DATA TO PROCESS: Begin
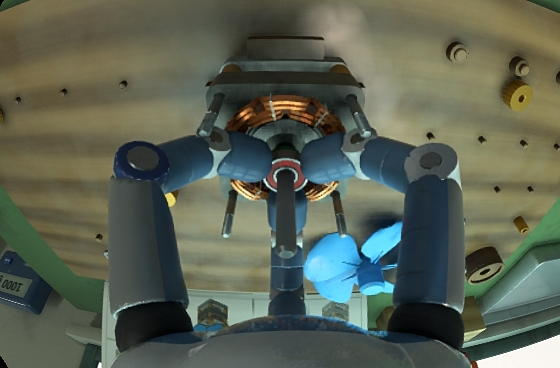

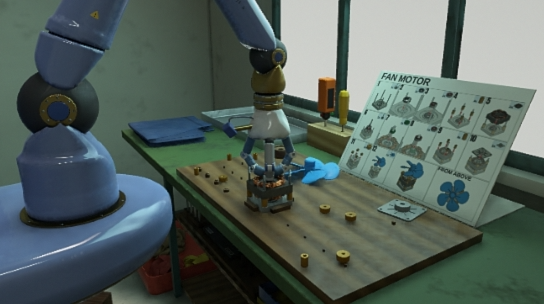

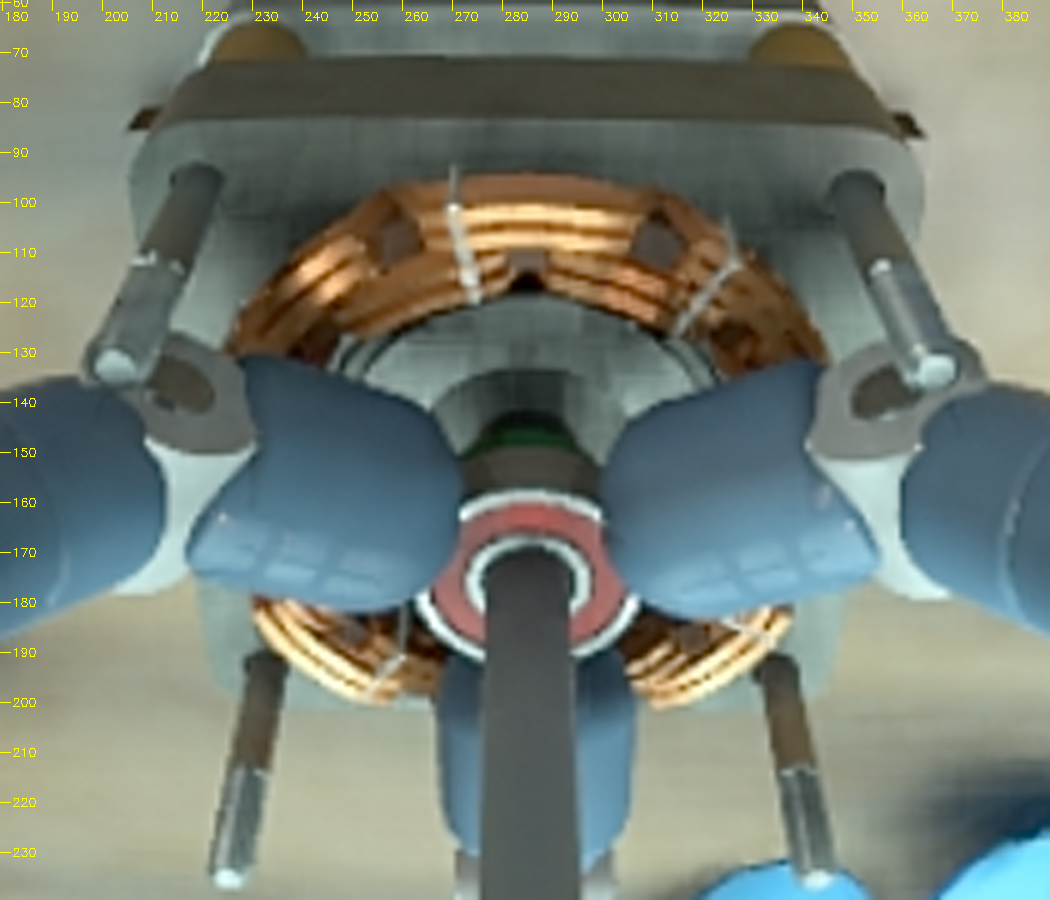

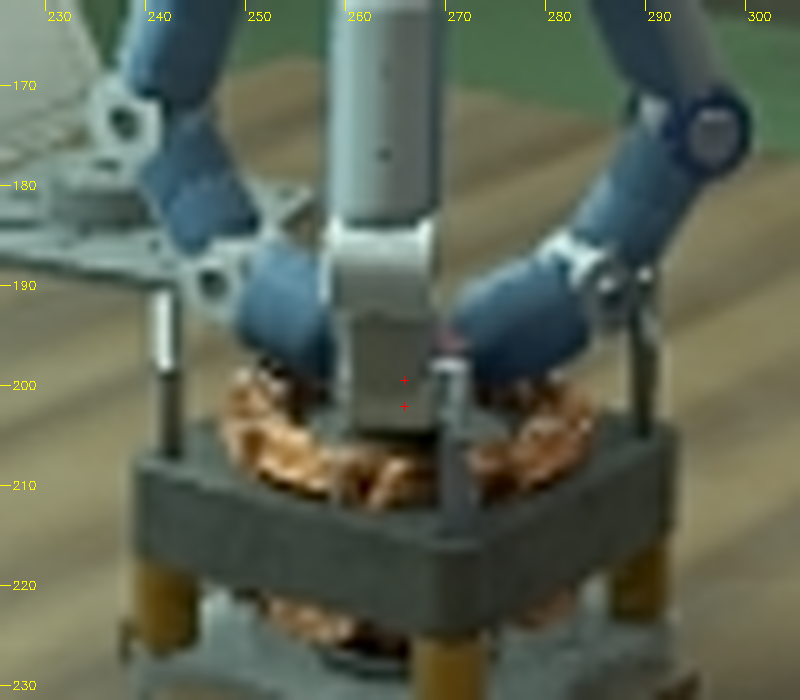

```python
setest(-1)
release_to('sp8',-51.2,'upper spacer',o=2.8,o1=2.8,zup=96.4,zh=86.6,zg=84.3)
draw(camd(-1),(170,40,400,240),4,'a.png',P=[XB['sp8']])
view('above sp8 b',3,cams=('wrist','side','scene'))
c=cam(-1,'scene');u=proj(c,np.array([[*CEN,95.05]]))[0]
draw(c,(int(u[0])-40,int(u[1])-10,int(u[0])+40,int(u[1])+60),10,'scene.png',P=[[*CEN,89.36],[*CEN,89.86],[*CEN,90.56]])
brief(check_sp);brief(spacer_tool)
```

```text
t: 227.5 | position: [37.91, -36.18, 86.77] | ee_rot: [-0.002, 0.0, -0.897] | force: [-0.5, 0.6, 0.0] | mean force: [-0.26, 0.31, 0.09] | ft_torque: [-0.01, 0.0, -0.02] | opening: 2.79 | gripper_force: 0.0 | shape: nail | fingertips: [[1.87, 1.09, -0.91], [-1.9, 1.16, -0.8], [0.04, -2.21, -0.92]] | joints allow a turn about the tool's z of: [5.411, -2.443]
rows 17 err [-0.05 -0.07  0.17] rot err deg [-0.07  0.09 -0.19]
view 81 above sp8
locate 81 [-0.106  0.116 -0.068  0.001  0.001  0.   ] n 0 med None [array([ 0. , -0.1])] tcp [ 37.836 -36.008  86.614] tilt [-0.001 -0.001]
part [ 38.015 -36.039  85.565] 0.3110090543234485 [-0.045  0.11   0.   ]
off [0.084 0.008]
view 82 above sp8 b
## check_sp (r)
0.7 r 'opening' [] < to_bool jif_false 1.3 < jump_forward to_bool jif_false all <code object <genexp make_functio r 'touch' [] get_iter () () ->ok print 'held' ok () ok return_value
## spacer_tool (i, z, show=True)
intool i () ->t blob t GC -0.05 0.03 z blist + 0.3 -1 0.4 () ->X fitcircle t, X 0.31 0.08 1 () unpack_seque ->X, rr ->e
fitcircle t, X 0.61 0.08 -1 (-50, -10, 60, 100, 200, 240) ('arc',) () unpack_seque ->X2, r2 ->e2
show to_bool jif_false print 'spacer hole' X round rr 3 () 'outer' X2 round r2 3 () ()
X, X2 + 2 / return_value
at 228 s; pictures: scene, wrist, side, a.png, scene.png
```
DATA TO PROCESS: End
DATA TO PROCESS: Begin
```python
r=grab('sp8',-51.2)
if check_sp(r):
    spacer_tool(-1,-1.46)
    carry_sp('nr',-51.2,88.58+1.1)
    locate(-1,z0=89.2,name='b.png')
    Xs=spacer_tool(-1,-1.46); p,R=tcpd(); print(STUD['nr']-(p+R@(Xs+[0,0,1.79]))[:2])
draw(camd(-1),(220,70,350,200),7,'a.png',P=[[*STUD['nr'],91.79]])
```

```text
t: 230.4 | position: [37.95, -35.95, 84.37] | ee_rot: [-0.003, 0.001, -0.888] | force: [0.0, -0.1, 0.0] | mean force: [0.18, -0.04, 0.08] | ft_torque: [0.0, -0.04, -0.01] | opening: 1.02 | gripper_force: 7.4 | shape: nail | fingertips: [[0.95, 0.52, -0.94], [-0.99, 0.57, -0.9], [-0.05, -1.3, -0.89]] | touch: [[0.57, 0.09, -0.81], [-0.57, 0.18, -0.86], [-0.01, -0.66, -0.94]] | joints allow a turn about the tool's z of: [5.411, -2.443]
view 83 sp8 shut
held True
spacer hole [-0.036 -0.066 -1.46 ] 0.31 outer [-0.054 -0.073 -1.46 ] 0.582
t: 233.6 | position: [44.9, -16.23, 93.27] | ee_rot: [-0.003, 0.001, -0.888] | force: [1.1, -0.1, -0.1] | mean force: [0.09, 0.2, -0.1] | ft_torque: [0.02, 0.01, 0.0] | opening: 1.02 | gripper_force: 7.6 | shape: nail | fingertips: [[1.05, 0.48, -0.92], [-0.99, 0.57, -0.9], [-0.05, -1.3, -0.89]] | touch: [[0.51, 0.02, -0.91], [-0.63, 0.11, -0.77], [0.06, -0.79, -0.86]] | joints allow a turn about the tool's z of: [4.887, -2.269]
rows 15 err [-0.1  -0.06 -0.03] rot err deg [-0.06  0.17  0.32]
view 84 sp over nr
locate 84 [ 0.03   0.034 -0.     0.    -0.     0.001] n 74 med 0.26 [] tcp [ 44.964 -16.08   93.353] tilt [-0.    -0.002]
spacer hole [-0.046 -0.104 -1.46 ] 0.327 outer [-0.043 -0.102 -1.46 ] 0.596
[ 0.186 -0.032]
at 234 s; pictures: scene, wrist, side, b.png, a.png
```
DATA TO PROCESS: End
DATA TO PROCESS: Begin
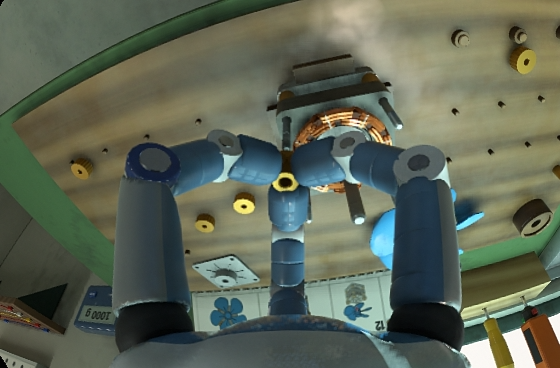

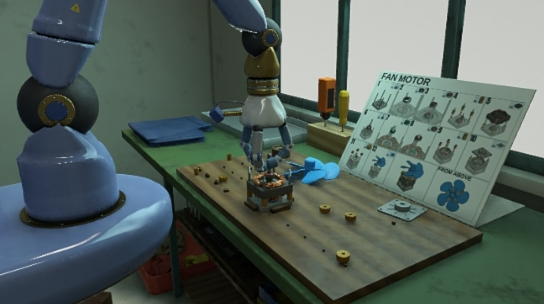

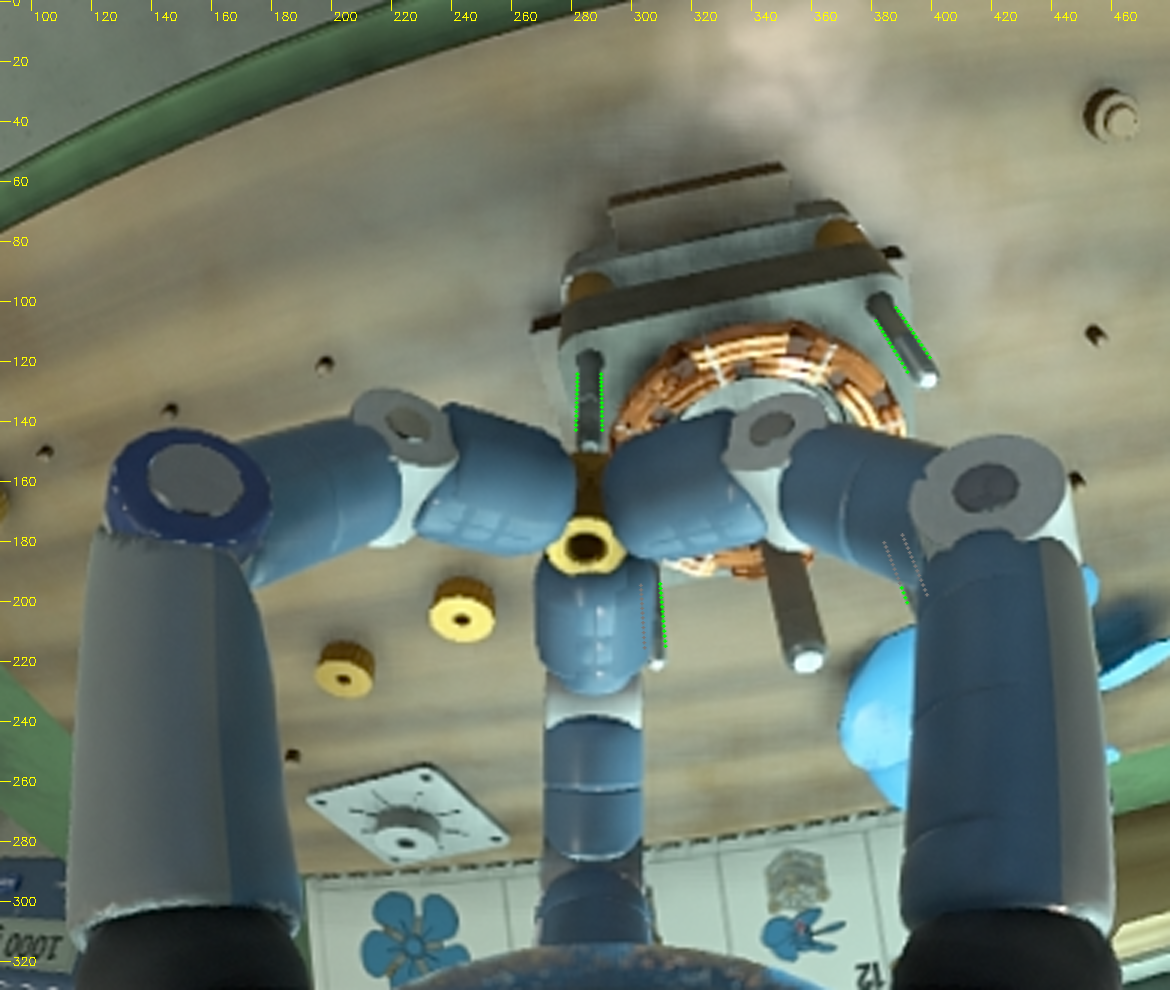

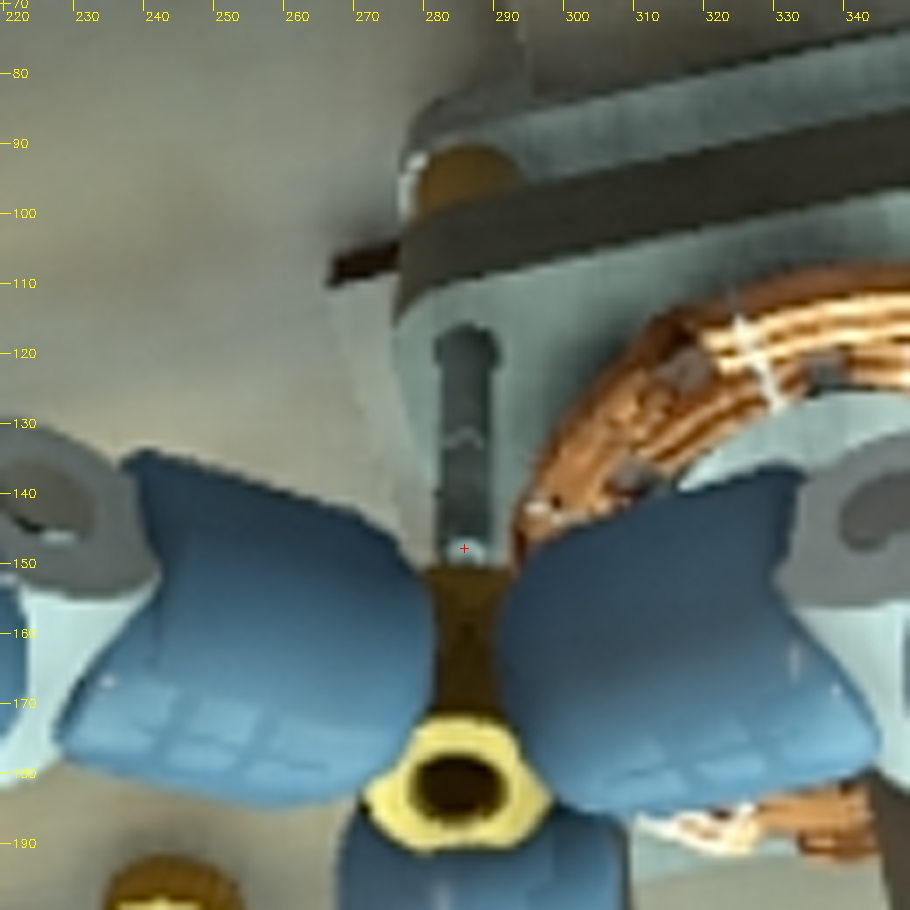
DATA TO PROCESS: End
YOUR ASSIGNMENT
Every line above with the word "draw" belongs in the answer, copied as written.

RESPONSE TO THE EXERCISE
draw(camd(-1),(170,40,400,240),4,'a.png',P=[XB['sp8']])
draw(c,(int(u[0])-40,int(u[1])-10,int(u[0])+40,int(u[1])+60),10,'scene.png',P=[[*CEN,89.36],[*CEN,89.86],[*CEN,90.56]])
draw(camd(-1),(220,70,350,200),7,'a.png',P=[[*STUD['nr'],91.79]])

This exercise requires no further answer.